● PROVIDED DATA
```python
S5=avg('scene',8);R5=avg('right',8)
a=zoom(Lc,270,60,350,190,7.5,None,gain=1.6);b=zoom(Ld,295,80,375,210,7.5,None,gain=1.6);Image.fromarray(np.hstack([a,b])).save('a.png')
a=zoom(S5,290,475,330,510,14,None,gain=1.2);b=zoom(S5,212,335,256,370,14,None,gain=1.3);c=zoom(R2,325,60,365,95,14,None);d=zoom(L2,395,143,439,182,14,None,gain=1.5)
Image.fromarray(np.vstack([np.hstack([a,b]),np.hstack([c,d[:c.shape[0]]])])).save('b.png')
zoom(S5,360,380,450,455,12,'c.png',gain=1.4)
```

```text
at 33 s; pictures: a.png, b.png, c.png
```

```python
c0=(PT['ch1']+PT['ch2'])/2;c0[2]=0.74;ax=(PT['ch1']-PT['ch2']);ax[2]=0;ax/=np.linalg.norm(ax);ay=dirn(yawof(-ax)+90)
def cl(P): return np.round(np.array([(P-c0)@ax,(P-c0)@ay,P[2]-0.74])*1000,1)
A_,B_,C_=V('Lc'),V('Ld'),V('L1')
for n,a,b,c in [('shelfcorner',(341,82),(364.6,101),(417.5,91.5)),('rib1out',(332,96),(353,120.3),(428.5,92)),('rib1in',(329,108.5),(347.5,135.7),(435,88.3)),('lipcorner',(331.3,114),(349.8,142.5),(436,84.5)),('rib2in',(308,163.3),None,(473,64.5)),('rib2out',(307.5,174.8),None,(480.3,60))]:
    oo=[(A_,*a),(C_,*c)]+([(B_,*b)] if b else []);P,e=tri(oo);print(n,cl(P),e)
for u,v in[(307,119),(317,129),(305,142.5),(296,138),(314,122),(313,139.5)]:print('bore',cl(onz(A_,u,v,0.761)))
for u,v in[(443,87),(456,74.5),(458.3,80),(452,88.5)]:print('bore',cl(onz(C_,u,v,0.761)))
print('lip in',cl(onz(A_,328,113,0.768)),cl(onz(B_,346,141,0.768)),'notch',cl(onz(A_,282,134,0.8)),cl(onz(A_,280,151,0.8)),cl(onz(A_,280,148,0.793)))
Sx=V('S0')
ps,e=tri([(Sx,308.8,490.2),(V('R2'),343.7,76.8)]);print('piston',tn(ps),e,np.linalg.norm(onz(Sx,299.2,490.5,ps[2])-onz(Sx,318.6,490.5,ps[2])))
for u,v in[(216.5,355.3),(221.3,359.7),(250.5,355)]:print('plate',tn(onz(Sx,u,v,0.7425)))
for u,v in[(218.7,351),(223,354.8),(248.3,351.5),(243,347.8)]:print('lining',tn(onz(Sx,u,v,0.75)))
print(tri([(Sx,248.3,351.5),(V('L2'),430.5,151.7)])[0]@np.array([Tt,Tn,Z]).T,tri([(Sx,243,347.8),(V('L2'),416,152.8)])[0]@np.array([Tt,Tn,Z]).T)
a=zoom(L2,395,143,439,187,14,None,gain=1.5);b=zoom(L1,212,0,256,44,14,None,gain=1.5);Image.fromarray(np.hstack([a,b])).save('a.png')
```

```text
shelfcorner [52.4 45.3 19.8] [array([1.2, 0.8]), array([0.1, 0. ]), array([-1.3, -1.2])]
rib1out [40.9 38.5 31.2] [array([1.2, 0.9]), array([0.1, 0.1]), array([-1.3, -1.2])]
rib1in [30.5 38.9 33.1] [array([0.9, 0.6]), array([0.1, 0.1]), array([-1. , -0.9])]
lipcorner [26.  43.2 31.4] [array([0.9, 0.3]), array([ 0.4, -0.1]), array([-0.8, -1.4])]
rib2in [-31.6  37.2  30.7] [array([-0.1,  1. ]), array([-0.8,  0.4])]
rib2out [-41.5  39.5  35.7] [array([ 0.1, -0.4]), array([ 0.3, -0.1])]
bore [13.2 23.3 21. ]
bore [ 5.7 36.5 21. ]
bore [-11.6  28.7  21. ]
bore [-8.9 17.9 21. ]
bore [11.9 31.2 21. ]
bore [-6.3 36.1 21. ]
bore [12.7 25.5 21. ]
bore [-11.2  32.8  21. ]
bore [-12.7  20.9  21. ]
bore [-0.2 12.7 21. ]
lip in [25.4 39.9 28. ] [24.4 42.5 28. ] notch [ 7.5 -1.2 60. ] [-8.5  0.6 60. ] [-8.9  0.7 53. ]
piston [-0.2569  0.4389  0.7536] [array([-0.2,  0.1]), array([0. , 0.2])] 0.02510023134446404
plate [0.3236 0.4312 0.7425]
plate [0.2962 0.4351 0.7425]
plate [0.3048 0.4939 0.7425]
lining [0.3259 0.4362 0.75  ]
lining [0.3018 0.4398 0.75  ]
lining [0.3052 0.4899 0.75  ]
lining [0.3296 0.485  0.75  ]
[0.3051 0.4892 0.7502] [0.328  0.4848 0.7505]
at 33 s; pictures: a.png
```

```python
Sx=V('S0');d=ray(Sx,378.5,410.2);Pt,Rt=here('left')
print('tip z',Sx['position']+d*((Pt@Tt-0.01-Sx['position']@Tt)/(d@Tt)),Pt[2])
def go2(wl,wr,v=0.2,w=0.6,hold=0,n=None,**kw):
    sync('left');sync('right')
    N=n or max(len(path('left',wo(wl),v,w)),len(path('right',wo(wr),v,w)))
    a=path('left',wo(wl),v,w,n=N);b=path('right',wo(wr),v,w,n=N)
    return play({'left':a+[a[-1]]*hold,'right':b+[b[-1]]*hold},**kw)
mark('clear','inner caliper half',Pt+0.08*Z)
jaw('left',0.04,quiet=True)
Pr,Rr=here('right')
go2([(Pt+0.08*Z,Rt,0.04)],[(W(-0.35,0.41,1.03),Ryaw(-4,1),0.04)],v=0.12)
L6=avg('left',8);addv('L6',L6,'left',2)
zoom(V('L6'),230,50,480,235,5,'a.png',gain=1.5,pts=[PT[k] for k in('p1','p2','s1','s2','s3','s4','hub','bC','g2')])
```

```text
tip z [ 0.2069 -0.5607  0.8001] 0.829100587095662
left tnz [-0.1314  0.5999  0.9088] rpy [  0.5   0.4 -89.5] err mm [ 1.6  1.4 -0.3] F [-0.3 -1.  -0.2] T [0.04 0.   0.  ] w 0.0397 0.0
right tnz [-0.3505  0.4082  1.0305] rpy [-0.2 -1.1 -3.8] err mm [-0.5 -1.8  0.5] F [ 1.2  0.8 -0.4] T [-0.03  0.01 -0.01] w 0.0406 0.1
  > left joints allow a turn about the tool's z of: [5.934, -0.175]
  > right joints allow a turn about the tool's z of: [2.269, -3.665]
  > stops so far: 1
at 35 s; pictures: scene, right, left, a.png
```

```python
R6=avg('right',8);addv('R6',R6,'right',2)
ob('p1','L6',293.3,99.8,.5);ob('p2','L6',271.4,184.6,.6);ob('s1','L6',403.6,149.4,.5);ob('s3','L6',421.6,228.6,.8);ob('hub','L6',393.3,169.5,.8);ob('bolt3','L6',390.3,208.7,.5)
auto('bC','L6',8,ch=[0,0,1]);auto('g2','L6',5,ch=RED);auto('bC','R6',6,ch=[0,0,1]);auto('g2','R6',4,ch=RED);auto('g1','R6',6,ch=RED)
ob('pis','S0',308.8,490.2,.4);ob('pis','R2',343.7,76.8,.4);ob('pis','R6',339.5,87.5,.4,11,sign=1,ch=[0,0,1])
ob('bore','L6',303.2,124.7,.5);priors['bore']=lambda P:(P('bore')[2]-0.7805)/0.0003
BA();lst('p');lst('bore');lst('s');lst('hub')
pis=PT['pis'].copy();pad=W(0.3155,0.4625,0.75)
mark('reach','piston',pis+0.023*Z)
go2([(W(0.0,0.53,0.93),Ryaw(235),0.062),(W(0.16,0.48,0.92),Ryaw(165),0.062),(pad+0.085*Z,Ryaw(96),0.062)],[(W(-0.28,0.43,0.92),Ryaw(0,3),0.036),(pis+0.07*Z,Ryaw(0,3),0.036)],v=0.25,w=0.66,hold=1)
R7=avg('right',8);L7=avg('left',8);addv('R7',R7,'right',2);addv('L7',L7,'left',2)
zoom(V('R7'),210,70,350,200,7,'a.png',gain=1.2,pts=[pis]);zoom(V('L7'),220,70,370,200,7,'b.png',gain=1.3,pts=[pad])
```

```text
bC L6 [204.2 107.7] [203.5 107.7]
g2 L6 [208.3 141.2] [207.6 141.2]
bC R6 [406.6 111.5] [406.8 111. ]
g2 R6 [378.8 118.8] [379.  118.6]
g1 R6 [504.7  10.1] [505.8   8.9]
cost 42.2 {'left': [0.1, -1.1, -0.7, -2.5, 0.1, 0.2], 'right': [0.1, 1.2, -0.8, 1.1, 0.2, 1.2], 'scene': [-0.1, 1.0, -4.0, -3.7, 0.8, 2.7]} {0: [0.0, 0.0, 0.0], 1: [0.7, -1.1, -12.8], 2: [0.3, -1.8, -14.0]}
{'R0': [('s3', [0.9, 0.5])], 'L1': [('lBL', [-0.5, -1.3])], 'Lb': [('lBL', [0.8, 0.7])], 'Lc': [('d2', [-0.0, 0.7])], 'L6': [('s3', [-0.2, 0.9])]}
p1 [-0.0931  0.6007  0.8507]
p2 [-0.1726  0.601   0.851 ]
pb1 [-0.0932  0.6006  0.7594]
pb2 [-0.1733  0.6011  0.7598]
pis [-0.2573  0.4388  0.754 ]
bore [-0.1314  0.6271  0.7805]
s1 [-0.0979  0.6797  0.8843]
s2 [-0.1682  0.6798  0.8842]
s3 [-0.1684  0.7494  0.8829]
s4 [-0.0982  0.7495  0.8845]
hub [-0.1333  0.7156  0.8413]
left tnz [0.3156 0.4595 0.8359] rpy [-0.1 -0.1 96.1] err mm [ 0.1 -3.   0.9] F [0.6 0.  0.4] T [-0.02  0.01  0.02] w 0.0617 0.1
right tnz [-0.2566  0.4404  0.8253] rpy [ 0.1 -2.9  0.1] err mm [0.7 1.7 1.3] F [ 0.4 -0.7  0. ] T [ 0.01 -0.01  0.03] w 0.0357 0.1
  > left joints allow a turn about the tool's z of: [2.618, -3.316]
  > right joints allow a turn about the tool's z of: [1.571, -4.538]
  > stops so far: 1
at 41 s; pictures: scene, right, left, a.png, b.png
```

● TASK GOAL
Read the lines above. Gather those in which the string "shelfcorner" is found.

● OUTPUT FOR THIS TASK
for n,a,b,c in [('shelfcorner',(341,82),(364.6,101),(417.5,91.5)),('rib1out',(332,96),(353,120.3),(428.5,92)),('rib1in',(329,108.5),(347.5,135.7),(435,88.3)),('lipcorner',(331.3,114),(349.8,142.5),(436,84.5)),('rib2in',(308,163.3),None,(473,64.5)),('rib2out',(307.5,174.8),None,(480.3,60))]:
shelfcorner [52.4 45.3 19.8] [array([1.2, 0.8]), array([0.1, 0. ]), array([-1.3, -1.2])]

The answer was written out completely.